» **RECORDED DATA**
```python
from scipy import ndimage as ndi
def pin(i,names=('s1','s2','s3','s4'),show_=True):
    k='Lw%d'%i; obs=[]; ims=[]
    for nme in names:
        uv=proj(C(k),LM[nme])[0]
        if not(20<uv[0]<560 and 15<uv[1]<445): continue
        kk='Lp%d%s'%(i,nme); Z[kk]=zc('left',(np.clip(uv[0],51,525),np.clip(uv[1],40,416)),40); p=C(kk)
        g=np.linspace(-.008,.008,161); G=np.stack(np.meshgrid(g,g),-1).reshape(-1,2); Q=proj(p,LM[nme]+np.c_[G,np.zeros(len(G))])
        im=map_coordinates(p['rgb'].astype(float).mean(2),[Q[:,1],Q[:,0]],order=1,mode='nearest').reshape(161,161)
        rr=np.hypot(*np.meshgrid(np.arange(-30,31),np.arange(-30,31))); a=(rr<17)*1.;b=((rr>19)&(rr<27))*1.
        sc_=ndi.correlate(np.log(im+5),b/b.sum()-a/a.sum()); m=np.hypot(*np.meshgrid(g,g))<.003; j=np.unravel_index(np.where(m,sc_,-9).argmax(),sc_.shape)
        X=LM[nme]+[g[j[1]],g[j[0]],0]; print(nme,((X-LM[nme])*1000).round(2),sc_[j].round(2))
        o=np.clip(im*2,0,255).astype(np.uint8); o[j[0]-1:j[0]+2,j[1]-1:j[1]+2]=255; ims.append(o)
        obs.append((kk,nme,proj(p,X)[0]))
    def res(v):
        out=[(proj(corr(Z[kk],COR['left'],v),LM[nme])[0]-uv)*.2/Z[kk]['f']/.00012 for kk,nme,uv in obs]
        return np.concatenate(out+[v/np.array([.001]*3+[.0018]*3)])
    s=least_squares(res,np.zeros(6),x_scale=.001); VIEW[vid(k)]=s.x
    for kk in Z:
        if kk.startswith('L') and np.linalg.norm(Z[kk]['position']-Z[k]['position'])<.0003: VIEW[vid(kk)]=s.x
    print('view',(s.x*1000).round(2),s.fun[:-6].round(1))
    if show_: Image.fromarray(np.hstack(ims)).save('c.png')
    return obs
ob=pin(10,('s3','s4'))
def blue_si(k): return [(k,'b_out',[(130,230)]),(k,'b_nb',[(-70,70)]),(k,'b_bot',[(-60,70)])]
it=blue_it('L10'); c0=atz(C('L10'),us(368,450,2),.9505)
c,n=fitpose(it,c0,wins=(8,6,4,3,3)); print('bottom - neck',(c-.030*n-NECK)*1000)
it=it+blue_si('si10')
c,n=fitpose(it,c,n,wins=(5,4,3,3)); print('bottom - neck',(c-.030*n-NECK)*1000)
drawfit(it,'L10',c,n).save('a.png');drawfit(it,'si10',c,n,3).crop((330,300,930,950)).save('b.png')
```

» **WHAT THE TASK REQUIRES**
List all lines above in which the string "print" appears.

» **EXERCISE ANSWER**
        X=LM[nme]+[g[j[1]],g[j[0]],0]; print(nme,((X-LM[nme])*1000).round(2),sc_[j].round(2))
    print('view',(s.x*1000).round(2),s.fun[:-6].round(1))
c,n=fitpose(it,c0,wins=(8,6,4,3,3)); print('bottom - neck',(c-.030*n-NECK)*1000)
c,n=fitpose(it,c,n,wins=(5,4,3,3)); print('bottom - neck',(c-.030*n-NECK)*1000)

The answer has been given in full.